In our study population, 67% of patients had PONV within 48 postoperative hours. This high incidence of PONV may reflect that the cohort was limited to female and mostly nonsmoking patients (>95%)—two characteristics highly associated with increased PONV risk [20]. A reduction in PONV may be expected with aggressive antiemetic prophylaxis, and indeed, the PONV rate in PACU was 11 and 19% in aprepitant versus no-aprepitant groups, which reflect the protective effect of our intense perioperative antiemetic prophylactic regimen. It further may suggest the presence of a cumulative antinausea effect with increasing number of antiemetic agents used. This rate is lower than our previous bariatric study, where the PONV rate in the PACU was 25% and was the primary reason for delayed PACU discharge [1]. By comparison, however, in the present study where all patients received triple antiemetic prophylaxis, only 42.3% of patients received triple antiemetics [1].

In the present study, the rate of PONV within 1 h after PACU discharge increased to 19% for aprepitant recipients and to even more for patients who did not receive aprepitant (31%). These findings are suggestive of a fading effect of single prophylactic doses of antiemetics that resulted in an increase in PONV during transition from an undisturbed state in the PACU to a more active period associated with patient motion during transport.

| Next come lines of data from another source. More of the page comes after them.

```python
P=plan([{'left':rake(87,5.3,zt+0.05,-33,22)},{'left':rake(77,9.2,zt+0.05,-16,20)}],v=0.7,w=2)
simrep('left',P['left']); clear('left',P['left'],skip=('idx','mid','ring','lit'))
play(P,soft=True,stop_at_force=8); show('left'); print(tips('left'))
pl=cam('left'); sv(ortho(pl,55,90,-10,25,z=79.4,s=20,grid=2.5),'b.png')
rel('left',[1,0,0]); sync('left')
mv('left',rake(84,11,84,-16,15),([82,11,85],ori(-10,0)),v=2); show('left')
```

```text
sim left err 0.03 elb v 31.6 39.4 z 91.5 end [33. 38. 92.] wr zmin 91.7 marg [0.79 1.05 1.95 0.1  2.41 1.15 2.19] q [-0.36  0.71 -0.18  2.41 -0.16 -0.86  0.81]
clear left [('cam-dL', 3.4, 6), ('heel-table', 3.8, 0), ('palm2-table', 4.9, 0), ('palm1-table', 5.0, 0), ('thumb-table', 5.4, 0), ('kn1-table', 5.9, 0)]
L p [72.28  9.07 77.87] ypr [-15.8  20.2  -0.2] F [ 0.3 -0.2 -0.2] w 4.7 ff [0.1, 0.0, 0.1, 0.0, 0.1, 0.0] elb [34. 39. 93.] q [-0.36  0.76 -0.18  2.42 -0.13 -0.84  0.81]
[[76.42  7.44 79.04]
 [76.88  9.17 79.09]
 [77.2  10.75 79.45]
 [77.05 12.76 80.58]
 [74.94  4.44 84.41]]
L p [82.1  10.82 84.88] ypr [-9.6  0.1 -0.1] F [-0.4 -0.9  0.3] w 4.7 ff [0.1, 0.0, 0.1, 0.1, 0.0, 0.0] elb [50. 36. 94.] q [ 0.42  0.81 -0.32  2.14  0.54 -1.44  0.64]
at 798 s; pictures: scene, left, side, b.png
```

Subsequently, the effect of the single dose of perioperative antiemetics faded, culminating in 67% of patients reporting PONV by 48 h. This high rate may be explained by the fact that in our practice, antiemetics are administered on an as-needed basis. This high rate suggests the need for practice improvement. For example, these patients may benefit from more intense and structured postoperative antiemetic management.

Limitations

This report has all the limitations inherent in a retrospective study design. Specifically, the definition of the primary end point PONV was determined by the use of rescue medications or notation of its presence in the health records. This approach raises the possibility that a subset of patients may have had untreated PONV, in which case we would underestimate the already high rate of PONV. The possibility also exists that in anticipation of nausea, some patients may have requested treatment, which would overestimate the true rate. Regardless, our rate indicates the clinical reality in our institution but may lack generalizability to other practices. The severity of nausea was not quantified using the formal nausea verbal rating scale, and therefore, association between aprepitant treatment and severity of PONV cannot be studied. Furthermore, no recommendations are available currently for the adjustment of perioperative aprepitant dose based on body weight in adults, and our institution follows the manufacturer recommended low dose (40 mg) for prevention of PONV [21]. Therefore, whether higher doses may be warranted for morbidly obese patients is unknown. Yet, several studies that used larger aprepitant doses of 80 and 125 mg suggested that higher doses may not necessarily provide better outcomes because of a possible ceiling effect [22]. Finally, our study cannot conclude about the size of the effect of aprepitant as a sole agent, but rather, it suggests that four antiemetics may have a stronger effect on prevention of PONV than three antiemetics.

Conclusions

In this study, we found that the addition of aprepitant to a multimodal antiemetic regimen was associated with a significant reduction of PONV during early recovery and potentially with a reduced incidence of vomiting during the first 48 postoperative hours. Regardless of antiemetic treatment used, a high cumulative rate of PONV was observed in bariatric patients at 48 h after PACU discharge, suggesting that scheduled anti-PONV treatment, rather than rescue therapy, may be a more desirable approach in this patient population.